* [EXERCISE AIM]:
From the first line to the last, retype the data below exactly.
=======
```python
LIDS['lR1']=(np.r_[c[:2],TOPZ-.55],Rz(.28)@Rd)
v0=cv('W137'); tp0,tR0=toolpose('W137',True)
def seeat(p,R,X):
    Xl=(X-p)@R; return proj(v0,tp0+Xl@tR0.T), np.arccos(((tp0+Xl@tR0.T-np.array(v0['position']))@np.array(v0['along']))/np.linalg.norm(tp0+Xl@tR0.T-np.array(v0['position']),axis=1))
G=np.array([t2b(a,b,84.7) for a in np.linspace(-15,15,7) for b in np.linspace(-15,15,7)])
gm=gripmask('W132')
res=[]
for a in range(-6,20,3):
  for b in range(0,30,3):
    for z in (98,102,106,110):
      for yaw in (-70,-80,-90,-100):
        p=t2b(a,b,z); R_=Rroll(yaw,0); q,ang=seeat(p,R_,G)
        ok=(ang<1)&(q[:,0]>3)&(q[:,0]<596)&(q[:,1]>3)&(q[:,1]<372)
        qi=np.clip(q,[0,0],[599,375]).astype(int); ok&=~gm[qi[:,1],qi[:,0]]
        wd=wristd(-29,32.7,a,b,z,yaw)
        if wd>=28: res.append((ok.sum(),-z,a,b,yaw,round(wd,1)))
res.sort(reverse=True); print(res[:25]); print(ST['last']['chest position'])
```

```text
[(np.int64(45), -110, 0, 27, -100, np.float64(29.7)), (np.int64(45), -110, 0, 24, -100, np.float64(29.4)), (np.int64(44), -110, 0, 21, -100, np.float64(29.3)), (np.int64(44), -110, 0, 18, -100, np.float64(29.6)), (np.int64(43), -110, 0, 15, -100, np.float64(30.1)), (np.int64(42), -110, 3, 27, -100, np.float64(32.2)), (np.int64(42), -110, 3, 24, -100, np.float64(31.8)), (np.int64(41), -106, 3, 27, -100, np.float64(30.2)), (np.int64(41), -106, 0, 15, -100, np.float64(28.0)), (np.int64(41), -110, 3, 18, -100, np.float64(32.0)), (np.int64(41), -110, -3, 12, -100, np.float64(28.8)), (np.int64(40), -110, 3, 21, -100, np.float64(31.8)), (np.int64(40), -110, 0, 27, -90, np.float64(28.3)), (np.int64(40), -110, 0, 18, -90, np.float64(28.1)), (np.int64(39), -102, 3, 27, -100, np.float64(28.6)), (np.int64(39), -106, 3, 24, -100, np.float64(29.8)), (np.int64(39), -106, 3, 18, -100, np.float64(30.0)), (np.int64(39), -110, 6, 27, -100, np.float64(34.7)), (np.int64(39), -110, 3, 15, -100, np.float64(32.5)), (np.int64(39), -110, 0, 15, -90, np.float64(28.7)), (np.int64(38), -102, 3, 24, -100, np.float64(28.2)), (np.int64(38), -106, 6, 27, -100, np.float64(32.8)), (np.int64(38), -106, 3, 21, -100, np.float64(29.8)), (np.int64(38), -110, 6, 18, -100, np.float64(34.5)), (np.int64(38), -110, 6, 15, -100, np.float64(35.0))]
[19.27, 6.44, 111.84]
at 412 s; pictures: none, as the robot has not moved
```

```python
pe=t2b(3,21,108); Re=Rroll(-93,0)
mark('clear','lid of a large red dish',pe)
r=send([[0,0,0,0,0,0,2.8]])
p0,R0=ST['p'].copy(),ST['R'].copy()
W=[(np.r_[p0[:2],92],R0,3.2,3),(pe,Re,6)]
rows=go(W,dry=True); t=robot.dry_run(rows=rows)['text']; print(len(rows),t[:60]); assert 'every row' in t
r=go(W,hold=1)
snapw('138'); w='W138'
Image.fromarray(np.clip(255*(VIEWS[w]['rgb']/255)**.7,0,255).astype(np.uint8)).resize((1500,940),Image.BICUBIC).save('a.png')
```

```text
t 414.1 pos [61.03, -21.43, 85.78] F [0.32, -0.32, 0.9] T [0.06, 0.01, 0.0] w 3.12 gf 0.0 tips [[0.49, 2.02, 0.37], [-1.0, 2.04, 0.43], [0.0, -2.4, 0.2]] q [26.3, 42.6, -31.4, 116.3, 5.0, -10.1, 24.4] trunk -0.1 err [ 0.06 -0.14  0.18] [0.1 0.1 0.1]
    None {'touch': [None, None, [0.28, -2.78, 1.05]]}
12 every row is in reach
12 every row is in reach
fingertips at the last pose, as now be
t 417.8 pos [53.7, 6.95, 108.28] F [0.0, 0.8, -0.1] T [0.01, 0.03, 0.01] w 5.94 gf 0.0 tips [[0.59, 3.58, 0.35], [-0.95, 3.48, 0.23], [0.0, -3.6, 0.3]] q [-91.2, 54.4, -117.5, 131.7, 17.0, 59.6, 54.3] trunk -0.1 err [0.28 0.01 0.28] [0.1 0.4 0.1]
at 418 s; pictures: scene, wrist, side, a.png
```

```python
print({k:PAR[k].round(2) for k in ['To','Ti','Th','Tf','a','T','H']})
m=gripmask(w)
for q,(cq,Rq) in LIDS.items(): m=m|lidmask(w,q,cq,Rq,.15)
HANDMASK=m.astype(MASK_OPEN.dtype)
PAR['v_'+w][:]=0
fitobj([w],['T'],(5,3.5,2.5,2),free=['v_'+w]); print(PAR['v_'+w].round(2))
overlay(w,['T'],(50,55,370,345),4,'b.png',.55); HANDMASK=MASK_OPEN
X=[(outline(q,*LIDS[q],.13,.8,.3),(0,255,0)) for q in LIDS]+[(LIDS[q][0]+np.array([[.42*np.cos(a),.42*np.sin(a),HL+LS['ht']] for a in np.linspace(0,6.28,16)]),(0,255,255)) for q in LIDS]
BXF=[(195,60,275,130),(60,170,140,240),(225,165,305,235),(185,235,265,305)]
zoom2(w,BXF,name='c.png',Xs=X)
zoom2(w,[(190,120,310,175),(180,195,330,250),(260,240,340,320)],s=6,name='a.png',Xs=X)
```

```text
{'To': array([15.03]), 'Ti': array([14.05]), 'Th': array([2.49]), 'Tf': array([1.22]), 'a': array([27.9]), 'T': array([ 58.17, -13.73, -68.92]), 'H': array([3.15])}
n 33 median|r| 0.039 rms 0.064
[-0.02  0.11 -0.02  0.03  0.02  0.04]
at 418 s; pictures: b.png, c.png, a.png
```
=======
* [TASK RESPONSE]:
```python
LIDS['lR1']=(np.r_[c[:2],TOPZ-.55],Rz(.28)@Rd)
v0=cv('W137'); tp0,tR0=toolpose('W137',True)
def seeat(p,R,X):
    Xl=(X-p)@R; return proj(v0,tp0+Xl@tR0.T), np.arccos(((tp0+Xl@tR0.T-np.array(v0['position']))@np.array(v0['along']))/np.linalg.norm(tp0+Xl@tR0.T-np.array(v0['position']),axis=1))
G=np.array([t2b(a,b,84.7) for a in np.linspace(-15,15,7) for b in np.linspace(-15,15,7)])
gm=gripmask('W132')
res=[]
for a in range(-6,20,3):
  for b in range(0,30,3):
    for z in (98,102,106,110):
      for yaw in (-70,-80,-90,-100):
        p=t2b(a,b,z); R_=Rroll(yaw,0); q,ang=seeat(p,R_,G)
        ok=(ang<1)&(q[:,0]>3)&(q[:,0]<596)&(q[:,1]>3)&(q[:,1]<372)
        qi=np.clip(q,[0,0],[599,375]).astype(int); ok&=~gm[qi[:,1],qi[:,0]]
        wd=wristd(-29,32.7,a,b,z,yaw)
        if wd>=28: res.append((ok.sum(),-z,a,b,yaw,round(wd,1)))
res.sort(reverse=True); print(res[:25]); print(ST['last']['chest position'])
```

```text
[(np.int64(45), -110, 0, 27, -100, np.float64(29.7)), (np.int64(45), -110, 0, 24, -100, np.float64(29.4)), (np.int64(44), -110, 0, 21, -100, np.float64(29.3)), (np.int64(44), -110, 0, 18, -100, np.float64(29.6)), (np.int64(43), -110, 0, 15, -100, np.float64(30.1)), (np.int64(42), -110, 3, 27, -100, np.float64(32.2)), (np.int64(42), -110, 3, 24, -100, np.float64(31.8)), (np.int64(41), -106, 3, 27, -100, np.float64(30.2)), (np.int64(41), -106, 0, 15, -100, np.float64(28.0)), (np.int64(41), -110, 3, 18, -100, np.float64(32.0)), (np.int64(41), -110, -3, 12, -100, np.float64(28.8)), (np.int64(40), -110, 3, 21, -100, np.float64(31.8)), (np.int64(40), -110, 0, 27, -90, np.float64(28.3)), (np.int64(40), -110, 0, 18, -90, np.float64(28.1)), (np.int64(39), -102, 3, 27, -100, np.float64(28.6)), (np.int64(39), -106, 3, 24, -100, np.float64(29.8)), (np.int64(39), -106, 3, 18, -100, np.float64(30.0)), (np.int64(39), -110, 6, 27, -100, np.float64(34.7)), (np.int64(39), -110, 3, 15, -100, np.float64(32.5)), (np.int64(39), -110, 0, 15, -90, np.float64(28.7)), (np.int64(38), -102, 3, 24, -100, np.float64(28.2)), (np.int64(38), -106, 6, 27, -100, np.float64(32.8)), (np.int64(38), -106, 3, 21, -100, np.float64(29.8)), (np.int64(38), -110, 6, 18, -100, np.float64(34.5)), (np.int64(38), -110, 6, 15, -100, np.float64(35.0))]
[19.27, 6.44, 111.84]
at 412 s; pictures: none, as the robot has not moved
```

```python
pe=t2b(3,21,108); Re=Rroll(-93,0)
mark('clear','lid of a large red dish',pe)
r=send([[0,0,0,0,0,0,2.8]])
p0,R0=ST['p'].copy(),ST['R'].copy()
W=[(np.r_[p0[:2],92],R0,3.2,3),(pe,Re,6)]
rows=go(W,dry=True); t=robot.dry_run(rows=rows)['text']; print(len(rows),t[:60]); assert 'every row' in t
r=go(W,hold=1)
snapw('138'); w='W138'
Image.fromarray(np.clip(255*(VIEWS[w]['rgb']/255)**.7,0,255).astype(np.uint8)).resize((1500,940),Image.BICUBIC).save('a.png')
```

```text
t 414.1 pos [61.03, -21.43, 85.78] F [0.32, -0.32, 0.9] T [0.06, 0.01, 0.0] w 3.12 gf 0.0 tips [[0.49, 2.02, 0.37], [-1.0, 2.04, 0.43], [0.0, -2.4, 0.2]] q [26.3, 42.6, -31.4, 116.3, 5.0, -10.1, 24.4] trunk -0.1 err [ 0.06 -0.14  0.18] [0.1 0.1 0.1]
    None {'touch': [None, None, [0.28, -2.78, 1.05]]}
12 every row is in reach
12 every row is in reach
fingertips at the last pose, as now be
t 417.8 pos [53.7, 6.95, 108.28] F [0.0, 0.8, -0.1] T [0.01, 0.03, 0.01] w 5.94 gf 0.0 tips [[0.59, 3.58, 0.35], [-0.95, 3.48, 0.23], [0.0, -3.6, 0.3]] q [-91.2, 54.4, -117.5, 131.7, 17.0, 59.6, 54.3] trunk -0.1 err [0.28 0.01 0.28] [0.1 0.4 0.1]
at 418 s; pictures: scene, wrist, side, a.png
```

```python
print({k:PAR[k].round(2) for k in ['To','Ti','Th','Tf','a','T','H']})
m=gripmask(w)
for q,(cq,Rq) in LIDS.items(): m=m|lidmask(w,q,cq,Rq,.15)
HANDMASK=m.astype(MASK_OPEN.dtype)
PAR['v_'+w][:]=0
fitobj([w],['T'],(5,3.5,2.5,2),free=['v_'+w]); print(PAR['v_'+w].round(2))
overlay(w,['T'],(50,55,370,345),4,'b.png',.55); HANDMASK=MASK_OPEN
X=[(outline(q,*LIDS[q],.13,.8,.3),(0,255,0)) for q in LIDS]+[(LIDS[q][0]+np.array([[.42*np.cos(a),.42*np.sin(a),HL+LS['ht']] for a in np.linspace(0,6.28,16)]),(0,255,255)) for q in LIDS]
BXF=[(195,60,275,130),(60,170,140,240),(225,165,305,235),(185,235,265,305)]
zoom2(w,BXF,name='c.png',Xs=X)
zoom2(w,[(190,120,310,175),(180,195,330,250),(260,240,340,320)],s=6,name='a.png',Xs=X)
```

```text
{'To': array([15.03]), 'Ti': array([14.05]), 'Th': array([2.49]), 'Tf': array([1.22]), 'a': array([27.9]), 'T': array([ 58.17, -13.73, -68.92]), 'H': array([3.15])}
n 33 median|r| 0.039 rms 0.064
[-0.02  0.11 -0.02  0.03  0.02  0.04]
at 418 s; pictures: b.png, c.png, a.png
```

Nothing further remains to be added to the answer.